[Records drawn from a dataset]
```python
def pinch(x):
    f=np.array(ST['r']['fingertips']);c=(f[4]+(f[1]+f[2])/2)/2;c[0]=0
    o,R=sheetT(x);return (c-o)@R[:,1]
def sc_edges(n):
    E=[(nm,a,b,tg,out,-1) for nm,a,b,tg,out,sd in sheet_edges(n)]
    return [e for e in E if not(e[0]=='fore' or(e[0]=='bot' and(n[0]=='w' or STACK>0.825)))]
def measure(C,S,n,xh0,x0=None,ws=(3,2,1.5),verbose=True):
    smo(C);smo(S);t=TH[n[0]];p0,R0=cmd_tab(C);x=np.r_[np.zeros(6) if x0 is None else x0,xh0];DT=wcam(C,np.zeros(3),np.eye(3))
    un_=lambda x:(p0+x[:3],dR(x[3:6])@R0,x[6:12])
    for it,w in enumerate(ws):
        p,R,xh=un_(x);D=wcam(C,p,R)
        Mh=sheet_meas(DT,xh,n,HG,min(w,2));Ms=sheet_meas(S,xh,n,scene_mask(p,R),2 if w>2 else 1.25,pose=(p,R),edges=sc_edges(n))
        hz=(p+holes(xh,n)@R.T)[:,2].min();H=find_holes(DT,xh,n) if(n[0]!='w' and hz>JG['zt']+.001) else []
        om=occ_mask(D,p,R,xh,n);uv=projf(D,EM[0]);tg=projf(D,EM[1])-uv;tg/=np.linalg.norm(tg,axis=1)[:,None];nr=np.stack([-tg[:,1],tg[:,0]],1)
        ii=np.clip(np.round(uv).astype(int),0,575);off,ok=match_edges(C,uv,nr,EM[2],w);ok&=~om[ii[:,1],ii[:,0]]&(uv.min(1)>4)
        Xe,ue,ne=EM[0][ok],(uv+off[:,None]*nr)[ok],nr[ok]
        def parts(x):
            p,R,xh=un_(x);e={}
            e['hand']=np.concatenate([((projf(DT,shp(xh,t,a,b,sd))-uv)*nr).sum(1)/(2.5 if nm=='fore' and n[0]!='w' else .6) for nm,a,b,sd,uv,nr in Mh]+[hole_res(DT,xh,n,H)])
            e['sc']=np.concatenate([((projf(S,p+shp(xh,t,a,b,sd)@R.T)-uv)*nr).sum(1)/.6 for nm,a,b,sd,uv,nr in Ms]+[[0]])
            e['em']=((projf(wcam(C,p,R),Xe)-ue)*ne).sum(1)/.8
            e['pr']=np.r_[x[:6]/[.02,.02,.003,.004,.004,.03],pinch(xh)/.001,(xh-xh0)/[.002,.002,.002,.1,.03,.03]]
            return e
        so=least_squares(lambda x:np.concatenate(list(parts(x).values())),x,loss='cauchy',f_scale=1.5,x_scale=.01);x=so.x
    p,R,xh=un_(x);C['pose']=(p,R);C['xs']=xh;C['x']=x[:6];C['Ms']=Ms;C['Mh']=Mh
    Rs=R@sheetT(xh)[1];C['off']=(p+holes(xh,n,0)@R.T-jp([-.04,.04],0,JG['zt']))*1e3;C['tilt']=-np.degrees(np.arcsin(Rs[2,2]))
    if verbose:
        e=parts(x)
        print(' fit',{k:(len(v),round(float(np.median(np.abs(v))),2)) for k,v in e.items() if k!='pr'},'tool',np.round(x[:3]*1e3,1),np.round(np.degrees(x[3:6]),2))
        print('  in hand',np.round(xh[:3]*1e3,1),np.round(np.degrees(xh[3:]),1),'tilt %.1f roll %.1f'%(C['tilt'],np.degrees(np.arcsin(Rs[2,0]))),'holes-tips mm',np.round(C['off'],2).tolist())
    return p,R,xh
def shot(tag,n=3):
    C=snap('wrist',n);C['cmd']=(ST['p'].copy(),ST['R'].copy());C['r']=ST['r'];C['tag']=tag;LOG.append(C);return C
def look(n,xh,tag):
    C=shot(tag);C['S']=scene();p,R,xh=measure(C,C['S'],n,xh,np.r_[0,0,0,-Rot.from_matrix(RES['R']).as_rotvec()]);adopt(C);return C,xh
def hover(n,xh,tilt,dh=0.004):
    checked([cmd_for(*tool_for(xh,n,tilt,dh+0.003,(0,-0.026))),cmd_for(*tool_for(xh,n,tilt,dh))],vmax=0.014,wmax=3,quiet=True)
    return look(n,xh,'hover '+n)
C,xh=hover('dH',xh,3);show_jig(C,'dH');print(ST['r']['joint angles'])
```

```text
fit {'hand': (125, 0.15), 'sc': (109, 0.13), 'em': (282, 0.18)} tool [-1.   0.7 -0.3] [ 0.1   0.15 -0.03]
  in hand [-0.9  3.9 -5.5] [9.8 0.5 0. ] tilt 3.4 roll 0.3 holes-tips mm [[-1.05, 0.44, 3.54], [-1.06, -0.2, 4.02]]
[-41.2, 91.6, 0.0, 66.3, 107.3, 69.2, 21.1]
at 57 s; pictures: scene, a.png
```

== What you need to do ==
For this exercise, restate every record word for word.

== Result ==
```python
def pinch(x):
    f=np.array(ST['r']['fingertips']);c=(f[4]+(f[1]+f[2])/2)/2;c[0]=0
    o,R=sheetT(x);return (c-o)@R[:,1]
def sc_edges(n):
    E=[(nm,a,b,tg,out,-1) for nm,a,b,tg,out,sd in sheet_edges(n)]
    return [e for e in E if not(e[0]=='fore' or(e[0]=='bot' and(n[0]=='w' or STACK>0.825)))]
def measure(C,S,n,xh0,x0=None,ws=(3,2,1.5),verbose=True):
    smo(C);smo(S);t=TH[n[0]];p0,R0=cmd_tab(C);x=np.r_[np.zeros(6) if x0 is None else x0,xh0];DT=wcam(C,np.zeros(3),np.eye(3))
    un_=lambda x:(p0+x[:3],dR(x[3:6])@R0,x[6:12])
    for it,w in enumerate(ws):
        p,R,xh=un_(x);D=wcam(C,p,R)
        Mh=sheet_meas(DT,xh,n,HG,min(w,2));Ms=sheet_meas(S,xh,n,scene_mask(p,R),2 if w>2 else 1.25,pose=(p,R),edges=sc_edges(n))
        hz=(p+holes(xh,n)@R.T)[:,2].min();H=find_holes(DT,xh,n) if(n[0]!='w' and hz>JG['zt']+.001) else []
        om=occ_mask(D,p,R,xh,n);uv=projf(D,EM[0]);tg=projf(D,EM[1])-uv;tg/=np.linalg.norm(tg,axis=1)[:,None];nr=np.stack([-tg[:,1],tg[:,0]],1)
        ii=np.clip(np.round(uv).astype(int),0,575);off,ok=match_edges(C,uv,nr,EM[2],w);ok&=~om[ii[:,1],ii[:,0]]&(uv.min(1)>4)
        Xe,ue,ne=EM[0][ok],(uv+off[:,None]*nr)[ok],nr[ok]
        def parts(x):
            p,R,xh=un_(x);e={}
            e['hand']=np.concatenate([((projf(DT,shp(xh,t,a,b,sd))-uv)*nr).sum(1)/(2.5 if nm=='fore' and n[0]!='w' else .6) for nm,a,b,sd,uv,nr in Mh]+[hole_res(DT,xh,n,H)])
            e['sc']=np.concatenate([((projf(S,p+shp(xh,t,a,b,sd)@R.T)-uv)*nr).sum(1)/.6 for nm,a,b,sd,uv,nr in Ms]+[[0]])
            e['em']=((projf(wcam(C,p,R),Xe)-ue)*ne).sum(1)/.8
            e['pr']=np.r_[x[:6]/[.02,.02,.003,.004,.004,.03],pinch(xh)/.001,(xh-xh0)/[.002,.002,.002,.1,.03,.03]]
            return e
        so=least_squares(lambda x:np.concatenate(list(parts(x).values())),x,loss='cauchy',f_scale=1.5,x_scale=.01);x=so.x
    p,R,xh=un_(x);C['pose']=(p,R);C['xs']=xh;C['x']=x[:6];C['Ms']=Ms;C['Mh']=Mh
    Rs=R@sheetT(xh)[1];C['off']=(p+holes(xh,n,0)@R.T-jp([-.04,.04],0,JG['zt']))*1e3;C['tilt']=-np.degrees(np.arcsin(Rs[2,2]))
    if verbose:
        e=parts(x)
        print(' fit',{k:(len(v),round(float(np.median(np.abs(v))),2)) for k,v in e.items() if k!='pr'},'tool',np.round(x[:3]*1e3,1),np.round(np.degrees(x[3:6]),2))
        print('  in hand',np.round(xh[:3]*1e3,1),np.round(np.degrees(xh[3:]),1),'tilt %.1f roll %.1f'%(C['tilt'],np.degrees(np.arcsin(Rs[2,0]))),'holes-tips mm',np.round(C['off'],2).tolist())
    return p,R,xh
def shot(tag,n=3):
    C=snap('wrist',n);C['cmd']=(ST['p'].copy(),ST['R'].copy());C['r']=ST['r'];C['tag']=tag;LOG.append(C);return C
def look(n,xh,tag):
    C=shot(tag);C['S']=scene();p,R,xh=measure(C,C['S'],n,xh,np.r_[0,0,0,-Rot.from_matrix(RES['R']).as_rotvec()]);adopt(C);return C,xh
def hover(n,xh,tilt,dh=0.004):
    checked([cmd_for(*tool_for(xh,n,tilt,dh+0.003,(0,-0.026))),cmd_for(*tool_for(xh,n,tilt,dh))],vmax=0.014,wmax=3,quiet=True)
    return look(n,xh,'hover '+n)
C,xh=hover('dH',xh,3);show_jig(C,'dH');print(ST['r']['joint angles'])
```

```text
fit {'hand': (125, 0.15), 'sc': (109, 0.13), 'em': (282, 0.18)} tool [-1.   0.7 -0.3] [ 0.1   0.15 -0.03]
  in hand [-0.9  3.9 -5.5] [9.8 0.5 0. ] tilt 3.4 roll 0.3 holes-tips mm [[-1.05, 0.44, 3.54], [-1.06, -0.2, 4.02]]
[-41.2, 91.6, 0.0, 66.3, 107.3, 69.2, 21.1]
at 57 s; pictures: scene, a.png
```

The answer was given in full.